Can you get to Swindon? I think my appearance is upsetting her and one of us needs to be here.

It’s not good Eric 8

Is he drunk? It’s not even midday.

What’s going on Simon?

I ddntt get the dose right rite write… Which one is it?

The mushrooms. Of course. The one time I actually bloody need him, he’s… useless.

It’s fine. I’ll deal with it. I’ll be in touch and let you know how she is.

Twenty minutes later, I walk into the ward.

There’s a woman at the nurses’ station picking the mini Milky Ways out of a box of Celebrations.

She gives me a weird look, perhaps wondering how I can be the daughter of someone who is eighty, and tells me Mother Pells is ‘stable’, but has to get a scan of her brain because of a head injury.

She also tells me she has her own room, which is good.

I think. Or maybe it’s not. Then she says something about my visit being welcome as she ‘couldn’t get hold of the next of kin’, which will of course be Simon, and something about how she’ll be ‘glad to have family here’.

‘Welcome’? But maybe I – at least in my current form – am not.

I walk down the long corridor towards her room and take a breath outside.

Can I go in? Should I go in? What if she doesn’t recognise me again?

What if she gets upset? If I don’t though, she will think neither me nor Simon have come.

Oh crap. What have I done? I feel this unfamiliar, new protectiveness of her, and I am torn between wanting to be there for her, and the fear of making things worse.

So I reverse up the corridor, pausing only at the nurses’ station to write down Auntie Viv’s number on a piece of paper, and hand it to the Milky Way woman. And then I leave.

I need to be nearby, even if I can’t go and see her, so I go back to my ‘dark little cottage’ and let myself in.

There are some takeaway menus and other letters that have been put neatly on the hall table by Josie, the only person who has keys.

It feels safe, and quiet, and not that dark at all.

Maybe a house can be a home without a cat, Auntie Viv.

Thanks to Zoe, tea has become my go-to drink in times of crisis, instead of wine.

There’s a fresh pint of milk in the fridge, which Josie must have put there, just in case.

She’s so bloody thoughtful. The fridge looks clean too, which it certainly wasn’t when I left – I’m pretty sure there was some Gruyère of questionable age in the salad drawer.

I spot she’s also put the fridge magnet Hélo?se got me on the door.

It says, Time changes everything except something within us which is always surprised by change.

I stare at it, trying to work out what it means. I think I get it now.

The rain has stopped now so, opening the French doors, I move a kitchen chair into the sunny spot, sipping my tea and trying to calm down.

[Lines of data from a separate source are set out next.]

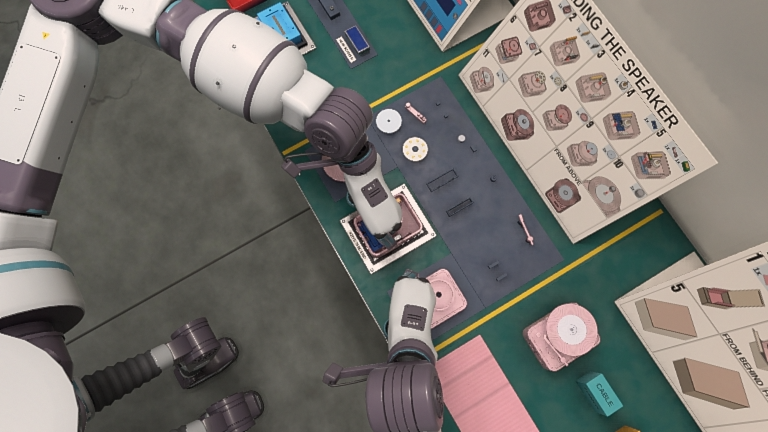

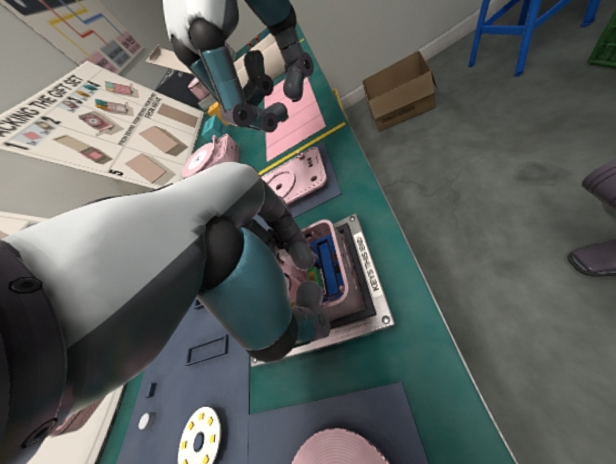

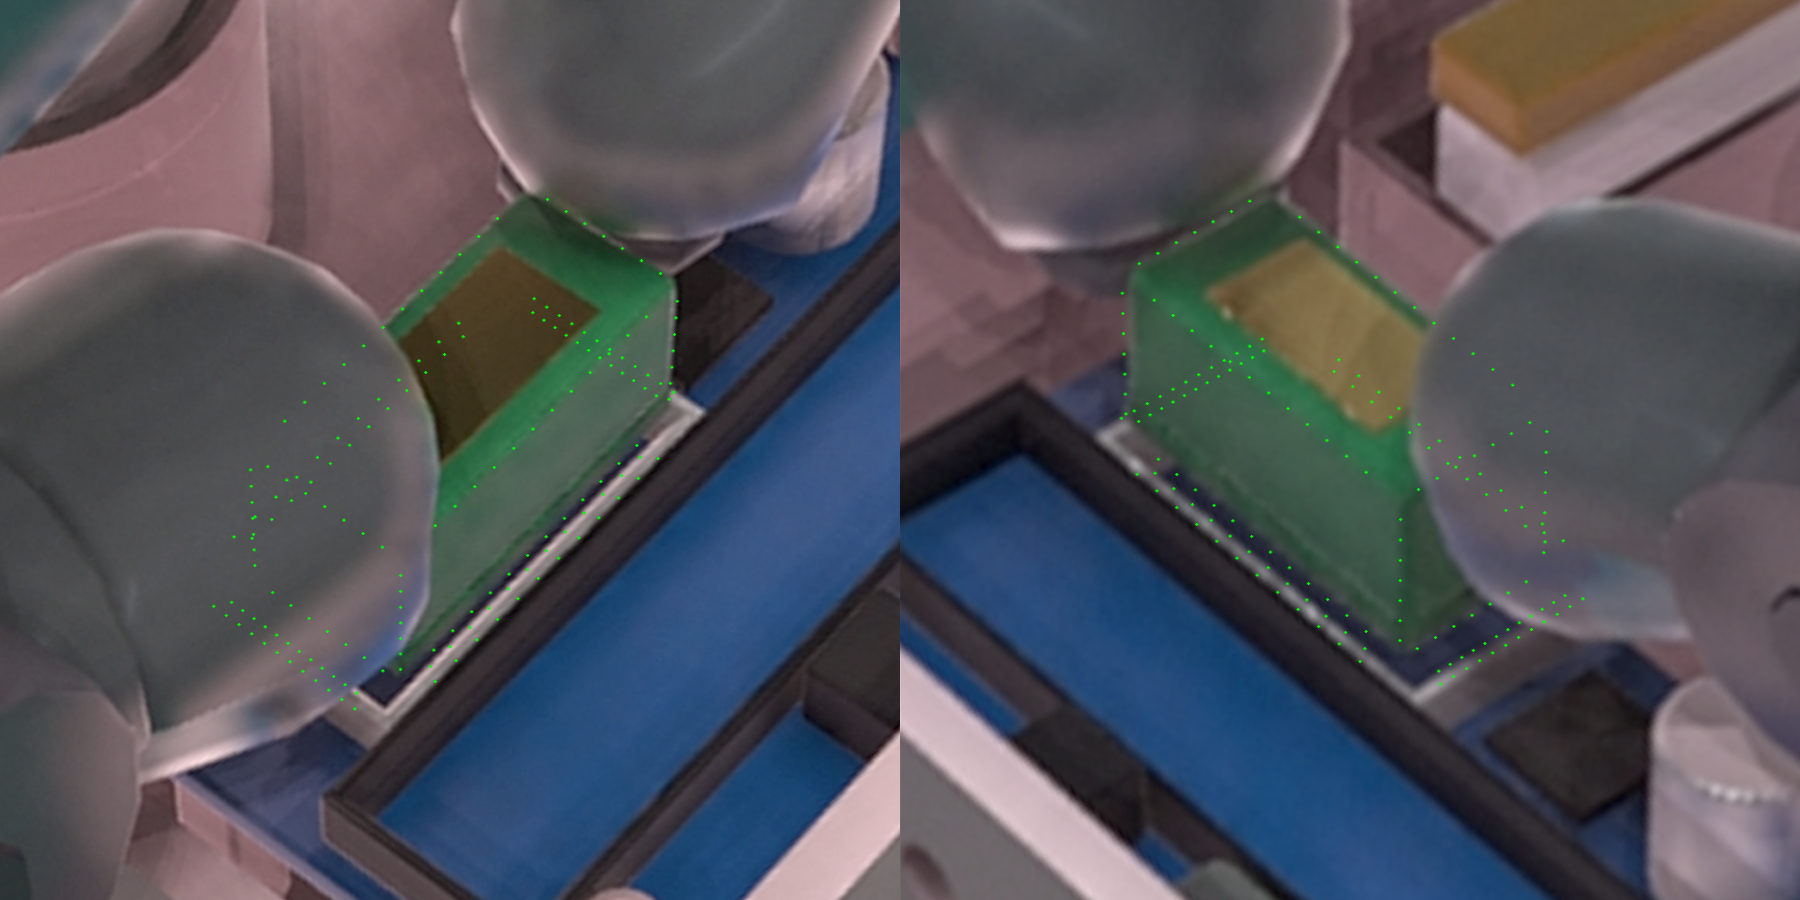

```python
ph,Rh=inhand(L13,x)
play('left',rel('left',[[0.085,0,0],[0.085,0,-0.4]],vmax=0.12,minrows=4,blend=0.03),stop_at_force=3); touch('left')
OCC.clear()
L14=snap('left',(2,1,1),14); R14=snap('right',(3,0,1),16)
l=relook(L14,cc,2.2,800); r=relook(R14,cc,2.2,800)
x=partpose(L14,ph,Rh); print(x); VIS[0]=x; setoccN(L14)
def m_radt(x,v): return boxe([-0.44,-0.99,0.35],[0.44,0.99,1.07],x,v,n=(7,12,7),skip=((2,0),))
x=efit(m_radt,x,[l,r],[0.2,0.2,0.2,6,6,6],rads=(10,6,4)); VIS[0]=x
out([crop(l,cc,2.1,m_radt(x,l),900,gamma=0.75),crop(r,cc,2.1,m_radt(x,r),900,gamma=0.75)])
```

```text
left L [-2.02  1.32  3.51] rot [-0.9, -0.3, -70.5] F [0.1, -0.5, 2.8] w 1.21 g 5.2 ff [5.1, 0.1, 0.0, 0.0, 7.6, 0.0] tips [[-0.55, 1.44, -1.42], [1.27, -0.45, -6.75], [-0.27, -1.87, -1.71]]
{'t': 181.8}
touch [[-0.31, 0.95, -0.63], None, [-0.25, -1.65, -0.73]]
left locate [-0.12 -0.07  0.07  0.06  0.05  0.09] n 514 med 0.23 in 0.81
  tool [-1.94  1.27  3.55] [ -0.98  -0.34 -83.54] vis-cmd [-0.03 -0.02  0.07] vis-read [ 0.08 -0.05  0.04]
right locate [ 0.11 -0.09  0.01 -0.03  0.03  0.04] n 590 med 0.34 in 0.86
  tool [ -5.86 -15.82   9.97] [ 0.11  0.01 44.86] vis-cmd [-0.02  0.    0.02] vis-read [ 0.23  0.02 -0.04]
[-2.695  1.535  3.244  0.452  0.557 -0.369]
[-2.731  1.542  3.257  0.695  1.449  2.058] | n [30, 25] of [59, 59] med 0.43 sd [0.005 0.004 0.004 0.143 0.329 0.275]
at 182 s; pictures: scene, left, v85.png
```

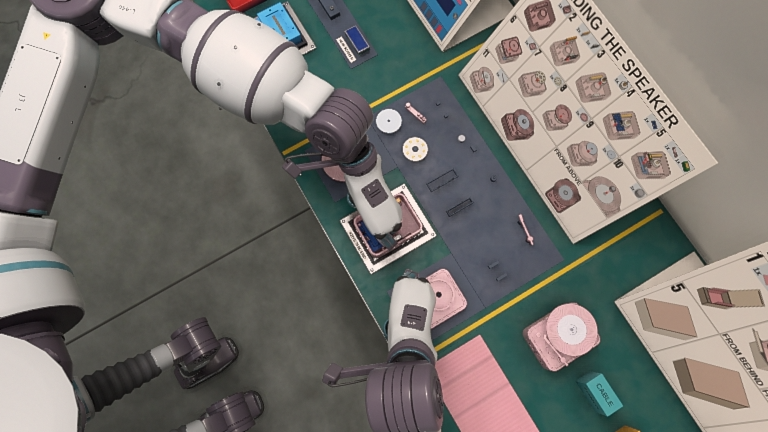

But I can’t stop thinking about Mother Pells pushing me away.

About us not being there for her. About how hard I’ve been on her over the years.

And how I only now realise, late in the day as usual, that we all love, and grieve, in different ways.

I can’t bear it. As soon as the tears stop, they come again, and again, and I have to abandon my tea.

My chest keeps rising and falling in panting noises, like a dog when it’s dreaming.

It’s funny, isn’t it – I used to worry about becoming someone Father Pells wouldn’t recognise.

Maybe I should have focused on the person that’s still here.